Arrow-right Camera
The Spokesman-Review Newspaper
Spokane, Washington  Est. May 19, 1883

Researcher digs growing beans for home, abroad


Liz Nelson, a technical assistant with the Washington State University  Research and Extension Unit in Vancouver, walks through a field with 34 varieties of beans. Associated Press photos
 (Associated Press photos / The Spokesman-Review)
Dean Baker Columbian

VANCOUVER, Wash. – Washington State University researcher Carol Miles has spent many months over the past five years traveling from Vancouver to Africa, planting, harvesting and cataloging beans.

Her purpose is to help American farmers earn a profit and to help African farmers feed the hungry.

Quietly and steadily, the internationally known vegetable horticulturist has joined her assistant, Liz Nelson, and a changing crew of graduate students to test a new exotic mix of dried beans. In Western Washington and Oregon, the new varieties may produce major profits for small, specialized niche farms.

For African farmers, Miles and her students have been working to increase seed production of red kidney beans and get them into the hands of farmers where transportation systems are poor.

“In Washington, we’ve been using colored and patterned beans,” Miles said before leaving to work in Malawi. “These are beans that are not on the shelf anywhere, beautiful old beans, heirloom, in very pretty colors and patterns, that farmers have been selling from Olympia to Western Oregon, often at several dollars a pound.”

They’ve been a success, for example, on Laura Masterson’s 47th Avenue Farm in Portland as well as at Ayers Creek Farm in Gaston, Ore. Masterson said she’s been growing and selling Jacob’s Cattle beans and cannellini beans that Miles developed, and has just started growing other varieties of dry beans from Miles’ stock.

“The beans are great. They are definitely profitable for us, a nice little niche option,” said Masterson.

Miles’ work isn’t all beans. She also has been studying a cornstarch-based, biodegradable mulch to replace the common black plastic that lingers for years in landfills.

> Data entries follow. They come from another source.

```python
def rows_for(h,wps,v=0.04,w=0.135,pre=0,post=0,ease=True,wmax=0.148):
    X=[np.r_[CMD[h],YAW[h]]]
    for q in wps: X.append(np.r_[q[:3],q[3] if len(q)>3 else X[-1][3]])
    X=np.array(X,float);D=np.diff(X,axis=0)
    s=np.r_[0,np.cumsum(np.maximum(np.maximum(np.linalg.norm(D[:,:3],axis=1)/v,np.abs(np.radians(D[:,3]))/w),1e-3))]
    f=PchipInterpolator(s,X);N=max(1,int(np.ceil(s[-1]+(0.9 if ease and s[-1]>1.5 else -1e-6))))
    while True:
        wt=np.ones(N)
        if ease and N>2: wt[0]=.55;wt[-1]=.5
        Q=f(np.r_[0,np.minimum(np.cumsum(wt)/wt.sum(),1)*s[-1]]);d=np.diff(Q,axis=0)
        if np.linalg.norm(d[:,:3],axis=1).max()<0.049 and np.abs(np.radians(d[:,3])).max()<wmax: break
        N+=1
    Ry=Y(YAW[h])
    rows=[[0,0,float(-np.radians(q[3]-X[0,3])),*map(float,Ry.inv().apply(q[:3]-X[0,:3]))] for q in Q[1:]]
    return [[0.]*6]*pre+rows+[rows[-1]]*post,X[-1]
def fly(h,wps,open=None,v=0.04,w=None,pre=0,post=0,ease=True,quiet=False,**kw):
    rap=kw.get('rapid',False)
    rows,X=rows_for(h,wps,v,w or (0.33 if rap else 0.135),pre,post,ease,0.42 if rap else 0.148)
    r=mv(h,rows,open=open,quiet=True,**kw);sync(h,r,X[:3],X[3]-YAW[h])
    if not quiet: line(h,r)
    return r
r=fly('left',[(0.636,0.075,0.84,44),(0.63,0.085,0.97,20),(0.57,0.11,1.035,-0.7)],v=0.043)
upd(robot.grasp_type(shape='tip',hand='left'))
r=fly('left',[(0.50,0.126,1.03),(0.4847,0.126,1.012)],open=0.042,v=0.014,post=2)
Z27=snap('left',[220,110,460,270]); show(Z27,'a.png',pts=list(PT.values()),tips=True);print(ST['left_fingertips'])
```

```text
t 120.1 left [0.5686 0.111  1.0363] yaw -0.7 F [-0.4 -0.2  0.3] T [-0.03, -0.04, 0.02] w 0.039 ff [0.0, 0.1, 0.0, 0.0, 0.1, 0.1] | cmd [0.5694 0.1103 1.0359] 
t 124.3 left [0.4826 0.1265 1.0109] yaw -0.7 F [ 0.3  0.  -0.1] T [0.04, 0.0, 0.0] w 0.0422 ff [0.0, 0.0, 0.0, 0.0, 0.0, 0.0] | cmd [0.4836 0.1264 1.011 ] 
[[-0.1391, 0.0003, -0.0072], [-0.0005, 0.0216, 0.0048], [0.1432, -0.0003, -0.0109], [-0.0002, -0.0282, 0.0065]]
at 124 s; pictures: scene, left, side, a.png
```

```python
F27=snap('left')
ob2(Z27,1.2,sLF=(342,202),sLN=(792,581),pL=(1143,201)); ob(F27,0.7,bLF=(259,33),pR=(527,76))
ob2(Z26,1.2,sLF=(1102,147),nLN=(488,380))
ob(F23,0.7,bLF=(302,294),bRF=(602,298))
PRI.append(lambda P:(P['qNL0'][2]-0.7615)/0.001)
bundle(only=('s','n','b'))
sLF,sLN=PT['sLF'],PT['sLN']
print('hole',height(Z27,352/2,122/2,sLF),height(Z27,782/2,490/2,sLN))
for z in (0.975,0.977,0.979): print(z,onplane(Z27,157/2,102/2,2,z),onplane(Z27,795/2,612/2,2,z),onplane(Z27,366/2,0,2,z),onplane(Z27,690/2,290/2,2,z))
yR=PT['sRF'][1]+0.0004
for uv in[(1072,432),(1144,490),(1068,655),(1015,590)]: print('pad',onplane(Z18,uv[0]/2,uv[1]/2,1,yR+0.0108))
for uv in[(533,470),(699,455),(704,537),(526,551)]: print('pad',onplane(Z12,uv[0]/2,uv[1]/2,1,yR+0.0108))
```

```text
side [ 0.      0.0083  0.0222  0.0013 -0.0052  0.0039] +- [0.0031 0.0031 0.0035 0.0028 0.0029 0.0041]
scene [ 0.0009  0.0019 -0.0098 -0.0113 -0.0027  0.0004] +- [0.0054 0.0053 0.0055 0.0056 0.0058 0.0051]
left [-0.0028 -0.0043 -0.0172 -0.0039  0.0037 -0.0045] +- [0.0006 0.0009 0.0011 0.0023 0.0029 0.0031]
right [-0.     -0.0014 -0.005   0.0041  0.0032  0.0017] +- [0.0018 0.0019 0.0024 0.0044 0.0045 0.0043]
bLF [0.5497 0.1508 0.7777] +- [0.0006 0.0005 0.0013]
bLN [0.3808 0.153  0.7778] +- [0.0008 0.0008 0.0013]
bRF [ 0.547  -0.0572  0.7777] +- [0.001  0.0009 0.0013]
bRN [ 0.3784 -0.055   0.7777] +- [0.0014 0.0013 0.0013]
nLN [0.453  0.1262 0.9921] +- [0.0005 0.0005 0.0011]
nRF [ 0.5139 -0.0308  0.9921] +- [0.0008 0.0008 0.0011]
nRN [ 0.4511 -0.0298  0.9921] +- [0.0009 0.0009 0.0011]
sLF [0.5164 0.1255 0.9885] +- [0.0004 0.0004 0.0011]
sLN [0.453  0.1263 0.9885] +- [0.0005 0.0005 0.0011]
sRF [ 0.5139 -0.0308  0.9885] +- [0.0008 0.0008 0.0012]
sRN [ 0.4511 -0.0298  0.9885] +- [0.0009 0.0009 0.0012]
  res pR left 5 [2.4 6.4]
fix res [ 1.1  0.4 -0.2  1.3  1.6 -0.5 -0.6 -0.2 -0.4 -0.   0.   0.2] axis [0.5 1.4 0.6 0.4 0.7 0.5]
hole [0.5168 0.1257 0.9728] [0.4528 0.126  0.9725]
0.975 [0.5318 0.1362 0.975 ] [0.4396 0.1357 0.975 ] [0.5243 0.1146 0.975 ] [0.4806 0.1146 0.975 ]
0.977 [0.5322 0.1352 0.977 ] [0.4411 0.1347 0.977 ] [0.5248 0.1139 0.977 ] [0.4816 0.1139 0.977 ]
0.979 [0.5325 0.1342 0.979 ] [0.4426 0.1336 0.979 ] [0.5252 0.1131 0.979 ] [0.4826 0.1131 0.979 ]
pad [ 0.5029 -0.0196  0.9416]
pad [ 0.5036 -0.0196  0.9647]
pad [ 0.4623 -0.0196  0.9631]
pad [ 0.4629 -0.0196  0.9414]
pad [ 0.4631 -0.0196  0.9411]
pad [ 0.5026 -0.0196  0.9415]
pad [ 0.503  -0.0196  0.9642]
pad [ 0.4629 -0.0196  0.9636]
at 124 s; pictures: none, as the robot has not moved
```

She’s been growing more than 100 varieties of watermelon. She works with graduate student Jamie Cummings on spinach variety trials. She also has worked to develop hearty Pacific Northwest butternut squash with Molly Jahn, now dean of the University of Wisconsin College of Agricultural and Life Sciences.

But it’s unclear whether any of this research will continue at WSU’s Research and Extension Unit in Vancouver. In the spirit of economizing the state’s agriculture research functions, much of the work is being transferred to other sites.

Miles and entomologist Lynell Tanigoshi, the Vancouver station’s two major researchers, have moved their offices to WSU’s Northwestern Research and Extension Center at Mount Vernon. Researcher Tom Walters, also based at Mount Vernon, continues some blueberry and raspberry experiments in Vancouver.

Miles said she just plans to carry on her work wherever it’s allowed and let Blair Wolfley, southwest district director of WSU Extension in 11 Western Washington counties, talk about the future of the Vancouver site.

Miles, who joined WSU in 1994, also has studied alternative high-value crops including edamame (vegetable soybeans), baby corn, pea shoots, wasabi and bamboo.

Miles’ interest in sustainable agricultural systems seems to have grown naturally out of the pattern of her life.

Born in Rangoon, Burma, she attended grade school in Turkey, Nigeria and Panama. She graduated from high school in Afghanistan. She served in the Peace Corps, teaching vegetable production in Cameroon. There she also worked on a bean and cowpea project studying crop balancing and pest issues.

She also worked on preventing blindness in Malawi with the Helen Keller Foundation and Save the Children. She saw subsistence agriculture in all these places, and her goal became working with farmers to create sustainable production systems that help both the family and the community.